Тамара Ветрова

День космонавтики. Фантазия, лишенная подтекста

Незнакомец был похож на провинциального литератора (в некотором смысле так и было). Лихорадочный блеск в глазах, мятые брюки, напряженный интерес к мелочам редакторского быта. Осмотрел стакан с недопитым чаем, точно эксперт… Зацепился взглядом за пейзаж, выполненный маслом, и для чего-то потер руки. Как будто горячо одобрил художественное полотно. Потом азартно огляделся, выискивая, чем бы еще восхититься. Обнаружил окурок в горшке с бегонией. Пару раз шаркнул ногой, когда в комнату влетела, не поздоровавшись, молоденькая девушка по имени Надя. Имя он узнал сразу, не дурак, слава богу; услыхал, как кто-то во тьме коридора гаркнул:

— Надежда! чай у нас будет сегодня?!

И вот соотнес…

Провинциальные литераторы – это сущие сироты. Для них, как для жителей средневековой Европы, куда ни пойдешь – всюду лес. В смысле, в какую редакцию ни сунешься… Джунгли, так сказать. Да только пришелец не писал книжек. А явился на редакторское мероприятие (это была презентация очередного журнального номера) с совершенно иными целями. То есть в отличие от других гостей…Тех привела в редакцию любовь к живому слову. А что еще? Не волшебный же клубок Бабы Яги… Короче, люди собрались по тем или иным причинам. А у гостя была причина  личная, особенная.

— Приветствую вас! – крикнул он, закончив осмотр помещения.
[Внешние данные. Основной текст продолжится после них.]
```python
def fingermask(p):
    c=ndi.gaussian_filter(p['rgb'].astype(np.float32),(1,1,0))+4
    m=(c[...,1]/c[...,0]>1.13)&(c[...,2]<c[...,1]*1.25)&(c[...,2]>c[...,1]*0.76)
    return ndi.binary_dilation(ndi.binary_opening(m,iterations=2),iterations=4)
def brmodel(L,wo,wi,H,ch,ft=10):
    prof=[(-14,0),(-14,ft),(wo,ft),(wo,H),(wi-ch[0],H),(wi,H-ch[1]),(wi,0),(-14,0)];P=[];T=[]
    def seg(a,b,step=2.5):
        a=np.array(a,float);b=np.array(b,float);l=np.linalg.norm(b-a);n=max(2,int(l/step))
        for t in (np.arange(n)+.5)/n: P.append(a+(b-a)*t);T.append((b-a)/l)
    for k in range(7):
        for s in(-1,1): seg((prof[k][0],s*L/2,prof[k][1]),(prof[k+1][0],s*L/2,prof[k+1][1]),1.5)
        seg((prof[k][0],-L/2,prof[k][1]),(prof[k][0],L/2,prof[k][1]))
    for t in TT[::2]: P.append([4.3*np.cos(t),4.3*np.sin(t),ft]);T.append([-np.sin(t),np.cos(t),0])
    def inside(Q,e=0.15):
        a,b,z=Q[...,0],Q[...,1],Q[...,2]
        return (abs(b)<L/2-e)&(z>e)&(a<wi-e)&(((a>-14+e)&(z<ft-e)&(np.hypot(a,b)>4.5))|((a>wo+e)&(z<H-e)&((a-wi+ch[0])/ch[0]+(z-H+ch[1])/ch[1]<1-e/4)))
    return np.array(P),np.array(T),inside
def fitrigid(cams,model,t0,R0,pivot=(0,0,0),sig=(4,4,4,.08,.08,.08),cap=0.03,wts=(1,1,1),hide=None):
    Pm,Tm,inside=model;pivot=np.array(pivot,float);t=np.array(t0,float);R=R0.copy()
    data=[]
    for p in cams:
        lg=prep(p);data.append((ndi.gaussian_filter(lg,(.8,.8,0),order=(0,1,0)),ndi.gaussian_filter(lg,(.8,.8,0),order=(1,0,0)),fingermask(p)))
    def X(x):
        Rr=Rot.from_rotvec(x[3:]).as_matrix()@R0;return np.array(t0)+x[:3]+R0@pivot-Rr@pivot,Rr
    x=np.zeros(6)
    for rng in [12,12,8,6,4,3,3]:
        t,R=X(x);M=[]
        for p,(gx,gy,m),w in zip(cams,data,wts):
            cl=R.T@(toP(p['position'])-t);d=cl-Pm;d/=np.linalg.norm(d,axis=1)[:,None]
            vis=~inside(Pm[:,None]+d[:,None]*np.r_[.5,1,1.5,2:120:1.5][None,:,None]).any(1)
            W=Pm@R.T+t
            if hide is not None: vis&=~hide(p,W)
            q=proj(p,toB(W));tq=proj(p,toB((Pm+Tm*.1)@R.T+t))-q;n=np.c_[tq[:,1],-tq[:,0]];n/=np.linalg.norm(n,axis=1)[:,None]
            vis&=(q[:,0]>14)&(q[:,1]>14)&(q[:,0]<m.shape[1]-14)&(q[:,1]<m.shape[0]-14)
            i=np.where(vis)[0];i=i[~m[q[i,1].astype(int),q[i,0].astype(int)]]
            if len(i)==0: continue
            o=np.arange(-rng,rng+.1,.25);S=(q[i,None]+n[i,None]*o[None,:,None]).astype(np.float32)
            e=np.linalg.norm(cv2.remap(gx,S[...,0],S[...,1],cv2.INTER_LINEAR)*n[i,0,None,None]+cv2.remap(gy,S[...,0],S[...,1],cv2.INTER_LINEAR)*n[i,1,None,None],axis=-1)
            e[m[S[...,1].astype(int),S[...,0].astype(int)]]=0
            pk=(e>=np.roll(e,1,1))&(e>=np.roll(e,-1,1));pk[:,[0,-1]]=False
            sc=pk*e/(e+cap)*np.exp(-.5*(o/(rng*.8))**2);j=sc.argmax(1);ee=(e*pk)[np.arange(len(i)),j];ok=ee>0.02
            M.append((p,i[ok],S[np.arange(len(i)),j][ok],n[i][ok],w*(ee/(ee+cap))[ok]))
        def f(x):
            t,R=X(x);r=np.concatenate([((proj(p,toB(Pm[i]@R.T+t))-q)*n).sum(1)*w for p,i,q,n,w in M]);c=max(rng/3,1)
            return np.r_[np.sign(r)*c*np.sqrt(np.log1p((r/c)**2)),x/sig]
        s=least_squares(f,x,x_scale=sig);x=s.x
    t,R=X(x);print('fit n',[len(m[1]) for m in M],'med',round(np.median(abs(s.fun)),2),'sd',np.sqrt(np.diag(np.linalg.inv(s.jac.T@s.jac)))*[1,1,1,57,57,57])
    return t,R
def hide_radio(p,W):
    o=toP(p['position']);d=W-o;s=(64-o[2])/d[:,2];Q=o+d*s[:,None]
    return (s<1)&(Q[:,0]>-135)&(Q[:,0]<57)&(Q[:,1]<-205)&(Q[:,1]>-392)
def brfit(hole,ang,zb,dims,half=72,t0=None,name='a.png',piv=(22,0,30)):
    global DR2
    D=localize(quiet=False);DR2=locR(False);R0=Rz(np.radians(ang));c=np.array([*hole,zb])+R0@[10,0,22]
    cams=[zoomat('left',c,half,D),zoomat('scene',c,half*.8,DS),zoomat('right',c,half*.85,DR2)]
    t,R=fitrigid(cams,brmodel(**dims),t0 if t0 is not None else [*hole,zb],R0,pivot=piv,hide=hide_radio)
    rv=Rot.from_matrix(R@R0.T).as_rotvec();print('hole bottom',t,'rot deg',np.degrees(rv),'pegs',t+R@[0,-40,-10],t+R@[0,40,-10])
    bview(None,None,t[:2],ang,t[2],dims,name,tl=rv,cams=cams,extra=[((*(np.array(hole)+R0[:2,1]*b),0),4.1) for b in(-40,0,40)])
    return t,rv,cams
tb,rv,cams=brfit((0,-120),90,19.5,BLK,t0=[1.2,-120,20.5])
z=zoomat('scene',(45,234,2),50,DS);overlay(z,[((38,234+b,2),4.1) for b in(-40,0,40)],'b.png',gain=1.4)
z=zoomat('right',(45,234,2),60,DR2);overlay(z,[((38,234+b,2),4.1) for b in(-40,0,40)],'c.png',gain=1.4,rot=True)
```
Тут надо заметить, что в тот именно момент комната была пуста. Зам. главного редактора и второй мальчик – зам. зама, что ли – оба они готовились к редакторскому мероприятию и находились в конференц-зале. Однако крик неизвестного оказался услышан. Прихрамывая, в комнату вошла очень, очень пожилая дама; она смотрела чуть влево, но похоже, это было безразлично. Видела она явно плохо, а явилась на крик.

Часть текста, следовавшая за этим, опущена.